The Marketer Who Saved Broke College Students | Sal Pizzo

From Saving Students 💰 to Running his Own Agency

This week we have a marketer that managed to save broke college students 💰 and build a successful marketing agency in the process.

I introduce Sal Pizzo - a bright marketer hailing from Springfield, Missouri.

Q: Tell us a little about what you’re up to right now

Me and a formal fraternity brother actually co founded a social media marketing agency called 4Social Marketing.

We distributed our services as three packages; content creation, social media management and social media ads.

The whole main point was to get some of these smaller brands online to be able to tell their story, whether it's through videos, pictures, just all type of content in general.

Q: How did you come up with the idea of building your agency?

It's funny because during quarantine I was still technically living in my mother's basement. I would think It's just me down here and It's just this little lab in my head, like, let's try to make like because obviously, I didn't really have a job at that point either.

So I was like, let's just try to make some bit of income while also helping out the community in general. I also felt really self conscious about my resume in general.

So I went ahead and I decided to create an Instagram page highlighting some of the local restaurants because I knew they were struggling.

It was kind of a forefront of okay, how can we help them out? How can we let them be creative, stand out in a noisy environment?

Also a lot of college students were broke and none of them knew there was a restaurant down the street that served an entire meal for $6.

Q: What were the steps you took the create the Instagram page?

So I remember investing in a couple of courses first, because I was like, my mind's going everywhere. I need some bit, of course, template, whatever.

So I first started with a simple Google search restaurants near me in Springfield. I ranked the top 30 or 50. Usually ranked them from like three stars and lower because of the fact that obviously they're not getting as much exposures.

They probably need more help because of the fact that they're struggling more with an online presence or just people talking about them online.

I went to some of them posted about those and then when people ask, like, hey, I need a restaurant recommendation. I was the guy for it. People were like, hey, I need to take my girlfriend out to eat somewhere. Where should I go? Here's a template of 50 restaurants like Pick and choose, buddy.

The overall aspect of being like, okay, well here's restaurants. Let's highlight some specials. Let's highlight where it is. Tag them, have them repost on their account, talk to someone in charge.

Maybe see if we want to do some collaborations and just overall kind of get a blood flowing of where could this restaurant be?

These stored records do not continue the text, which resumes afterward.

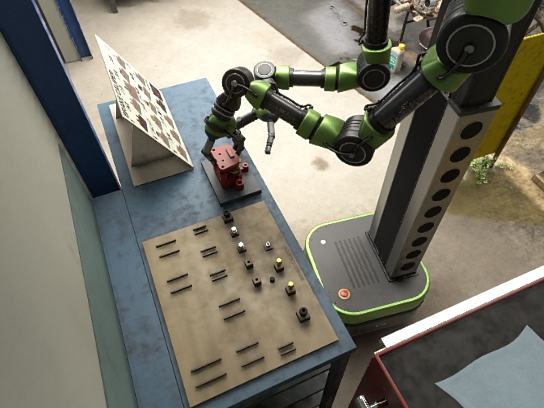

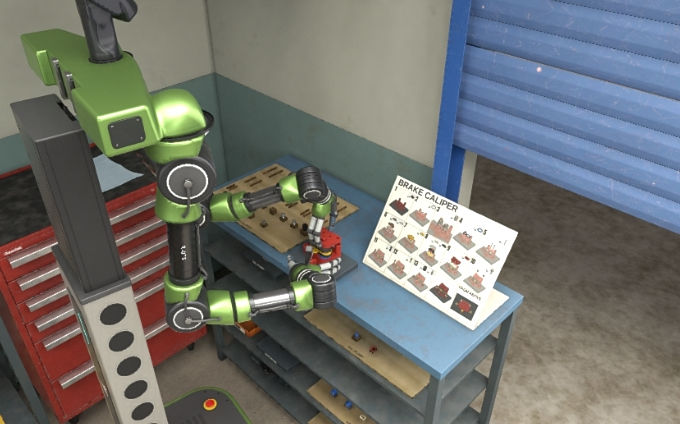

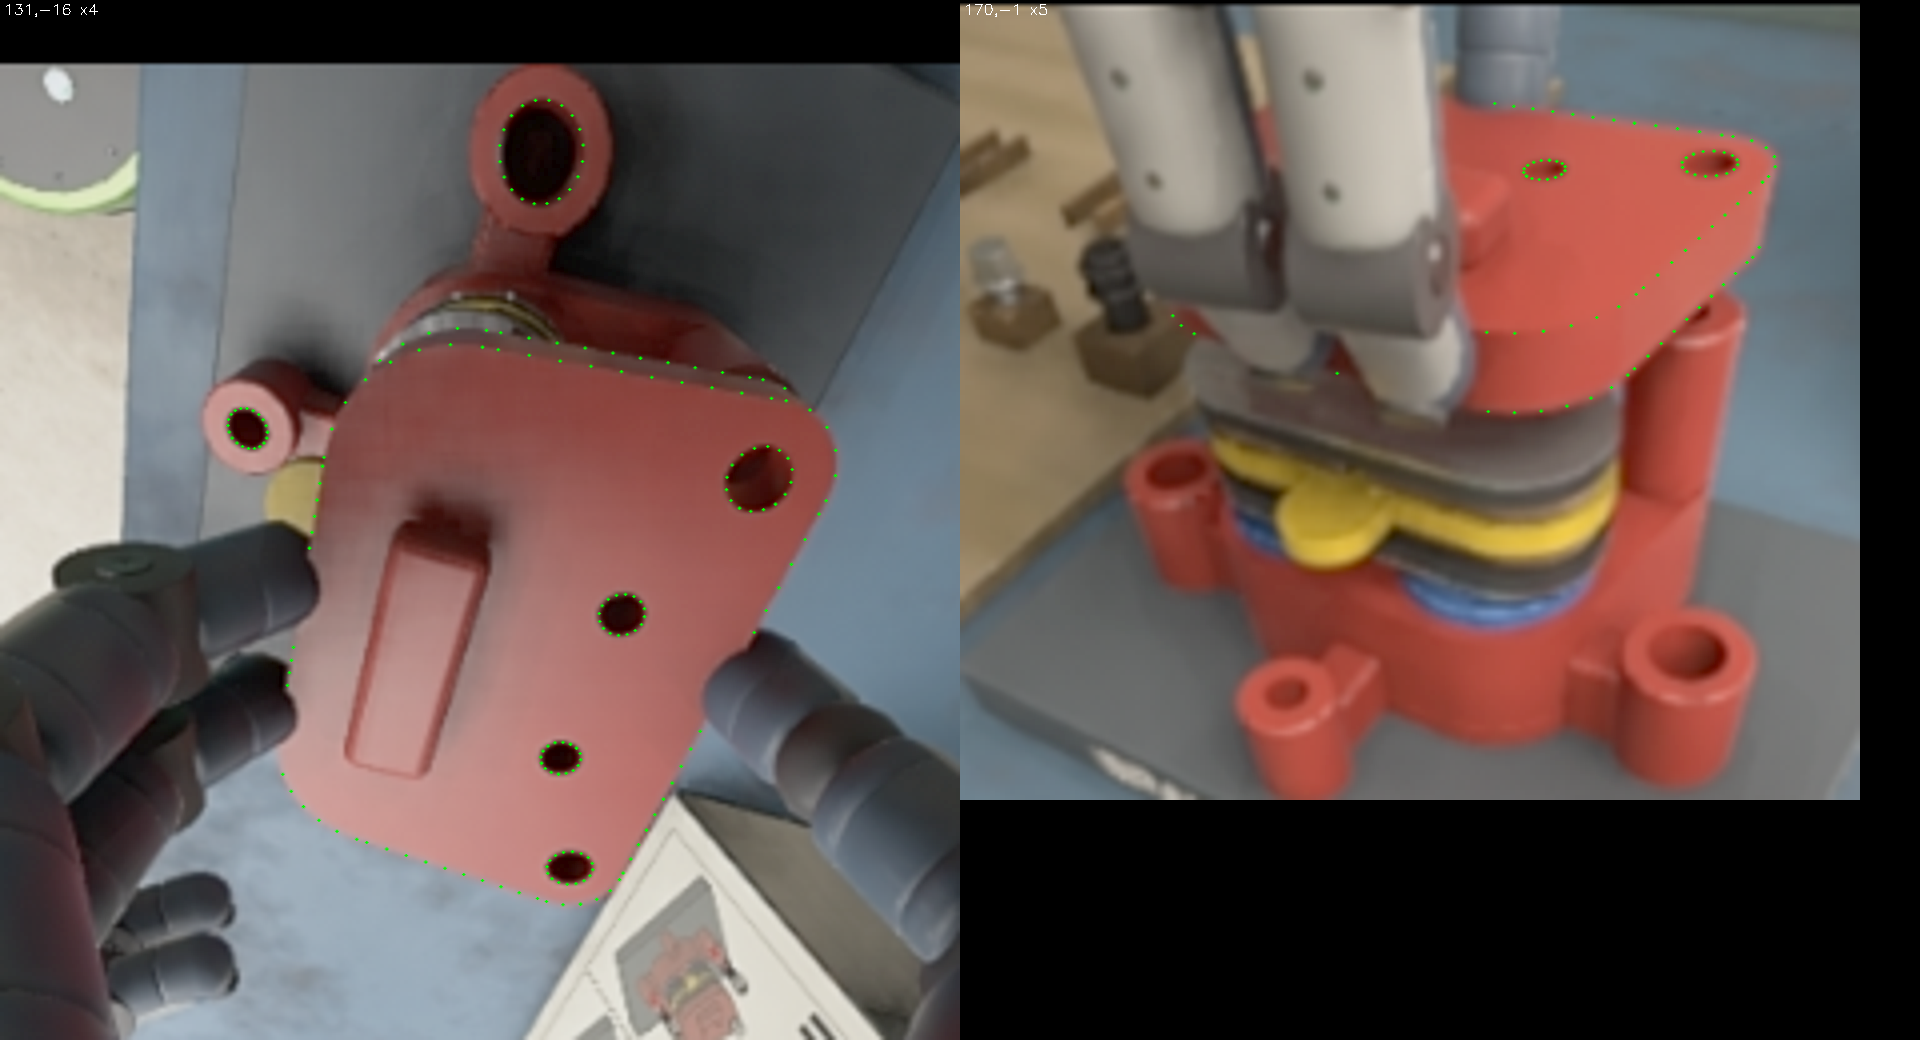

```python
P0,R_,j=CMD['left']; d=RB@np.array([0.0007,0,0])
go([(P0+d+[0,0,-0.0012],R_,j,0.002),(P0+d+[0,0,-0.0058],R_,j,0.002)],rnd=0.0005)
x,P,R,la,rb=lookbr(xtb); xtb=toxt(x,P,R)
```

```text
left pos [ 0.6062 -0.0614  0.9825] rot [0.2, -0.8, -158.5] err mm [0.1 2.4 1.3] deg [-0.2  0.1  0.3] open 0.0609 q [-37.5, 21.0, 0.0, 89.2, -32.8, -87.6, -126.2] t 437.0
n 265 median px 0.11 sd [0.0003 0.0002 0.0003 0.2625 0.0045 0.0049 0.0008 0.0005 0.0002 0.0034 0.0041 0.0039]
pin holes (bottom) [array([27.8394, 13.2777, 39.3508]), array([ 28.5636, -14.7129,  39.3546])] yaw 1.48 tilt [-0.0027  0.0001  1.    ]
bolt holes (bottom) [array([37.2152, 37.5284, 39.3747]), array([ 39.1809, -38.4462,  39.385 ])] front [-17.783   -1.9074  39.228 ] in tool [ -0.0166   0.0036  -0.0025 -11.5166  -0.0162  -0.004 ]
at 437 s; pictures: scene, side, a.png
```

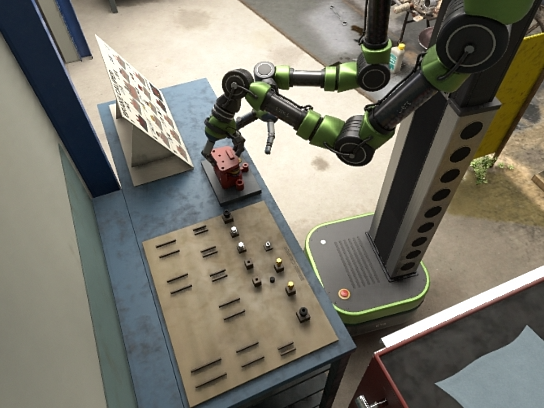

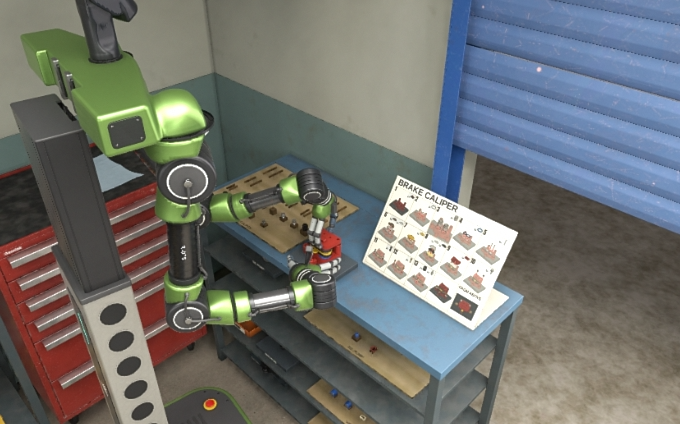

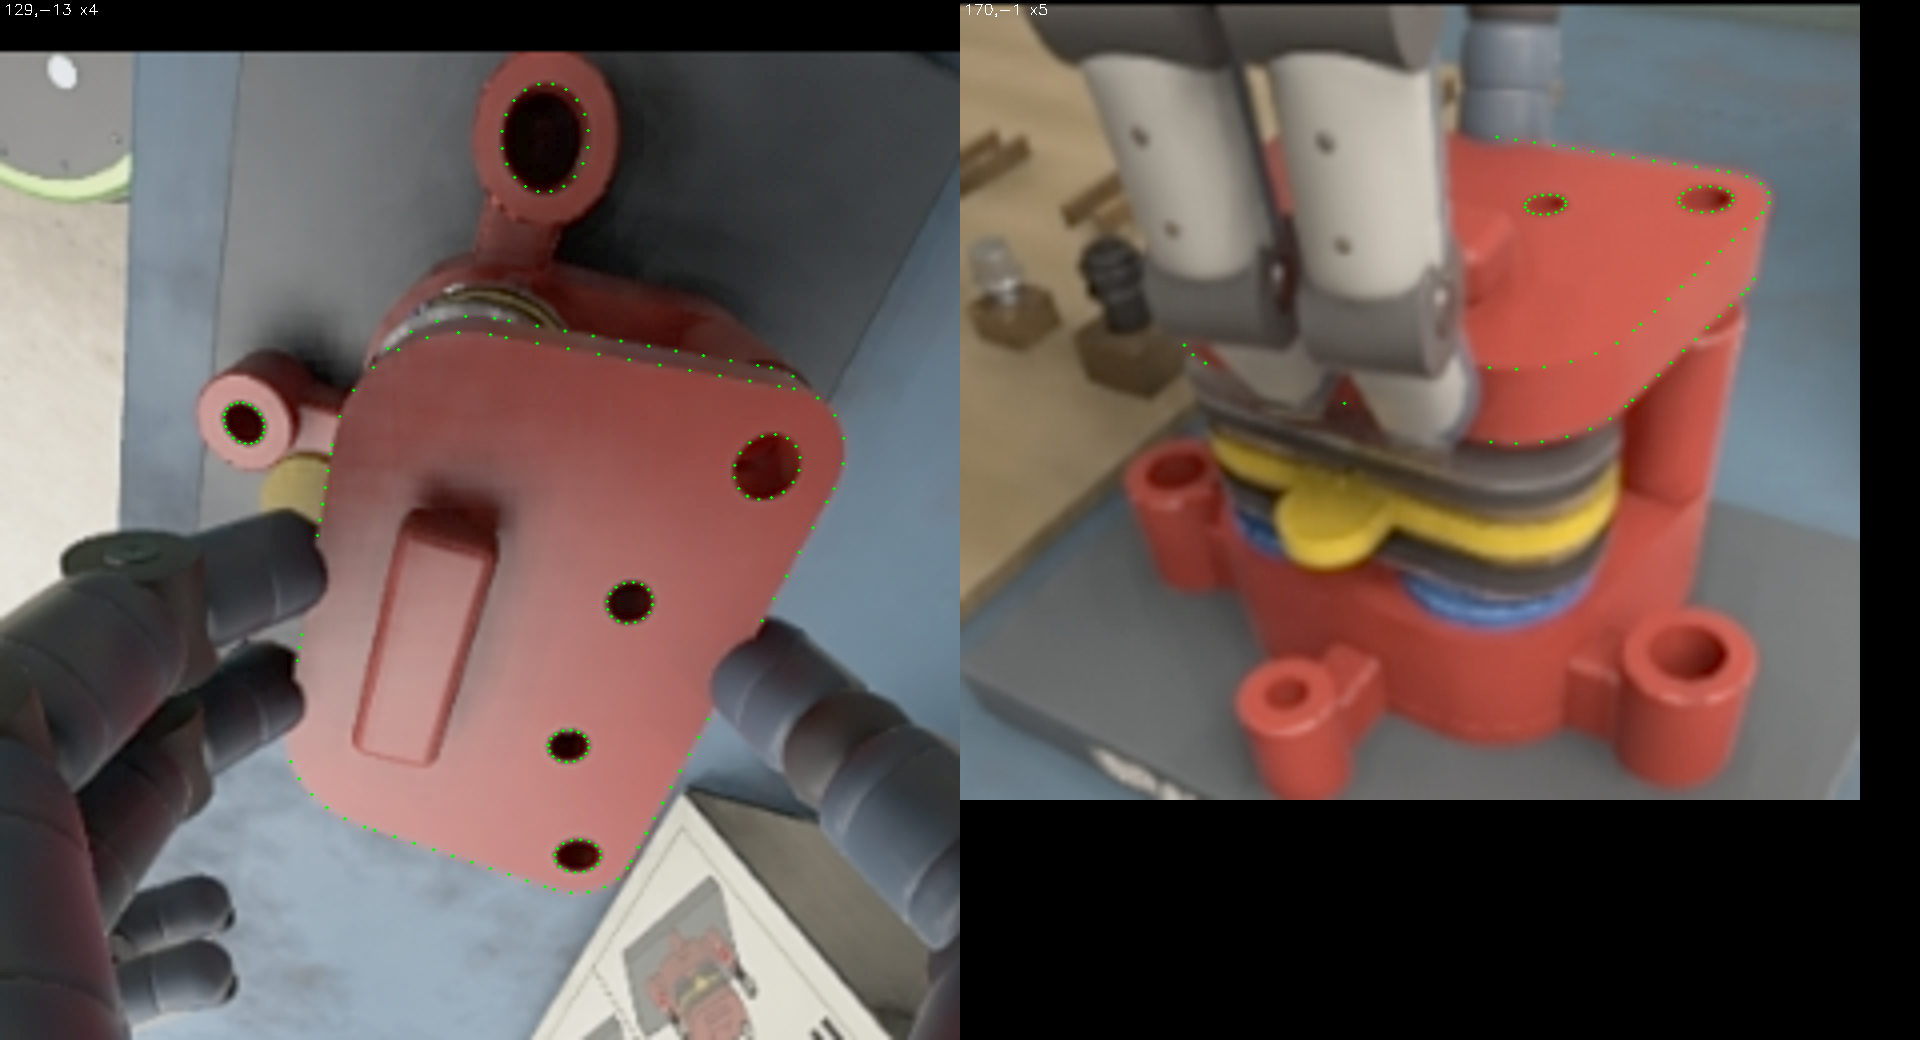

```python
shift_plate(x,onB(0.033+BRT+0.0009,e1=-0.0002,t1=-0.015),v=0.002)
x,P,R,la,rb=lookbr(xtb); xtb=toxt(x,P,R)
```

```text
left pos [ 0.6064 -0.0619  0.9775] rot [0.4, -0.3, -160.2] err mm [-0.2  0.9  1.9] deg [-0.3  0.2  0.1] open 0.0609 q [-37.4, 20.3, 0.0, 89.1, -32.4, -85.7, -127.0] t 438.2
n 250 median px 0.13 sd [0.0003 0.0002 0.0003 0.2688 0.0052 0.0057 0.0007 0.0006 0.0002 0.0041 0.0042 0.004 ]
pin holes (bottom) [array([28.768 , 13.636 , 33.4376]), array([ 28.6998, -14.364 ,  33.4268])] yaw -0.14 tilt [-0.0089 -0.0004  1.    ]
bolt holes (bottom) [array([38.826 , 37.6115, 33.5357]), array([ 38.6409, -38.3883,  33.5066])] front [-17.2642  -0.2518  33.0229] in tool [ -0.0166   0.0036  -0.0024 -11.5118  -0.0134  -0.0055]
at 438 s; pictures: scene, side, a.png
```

And why do people not know about this place that serves a full meal for $6?

Q: What was the coolest thing that happened to you while building that Instagram page?

I was at the bar one time and this girl came up to me and she said, hey, I just want to let you know now, me and my boyfriend went to some of the restaurants because of the fact that we saw them on your page. I will never forget that moment.

Because the fact I was like, you know what? This is why I do that. I still think about to this day how storytelling online can lead anyone going from point A to point B.

Q: At what point did you decide to take a step back and focus on building the agency?

Since I graduated I'm not in Springfield anymore. I'm 3 hours away and so I kind of just have it as a portfolio at this point.

At some point one of my fraternity brother, who is an excellent photographer and videographer, reached out to me was like let's co-found a company, basically.

That agency ended up becoming 4Socialmarketing.

Q: How did you find clients when you first started? What was that process like?

So it was at first family friends. I knew a buddy's father that runs a restaurant, so I reached out to him immediately.

But the rest of clients were from cold calls. I will live and die by cold calls. There's something about cold calls that puts a little hair in your chest.

It's the immediate people skills you have to have. It's like, all right, how do you get this person attention?

Whatever aspect they might say, like, you have to be able to pivot. You have to be able to schedule something out of this.

How can I really grab someone's attention that you have no idea, and they don't know you. How do you do that immediately?

And I've seen a lot more success with cold calls. Email is fine. It's just not as fast. I've seen emails work.

It's totally fine. I'm not bashing on it. But that was the main success we had was cold calling.

I've noticed that using platforms like specific Cold Reach platforms that give me phone numbers, calling up the phone number and then having that handwritten down list or Google Sheets, just basically crossing off who would be a worthy candidate, who wouldn't be. And then reaching back out if needed.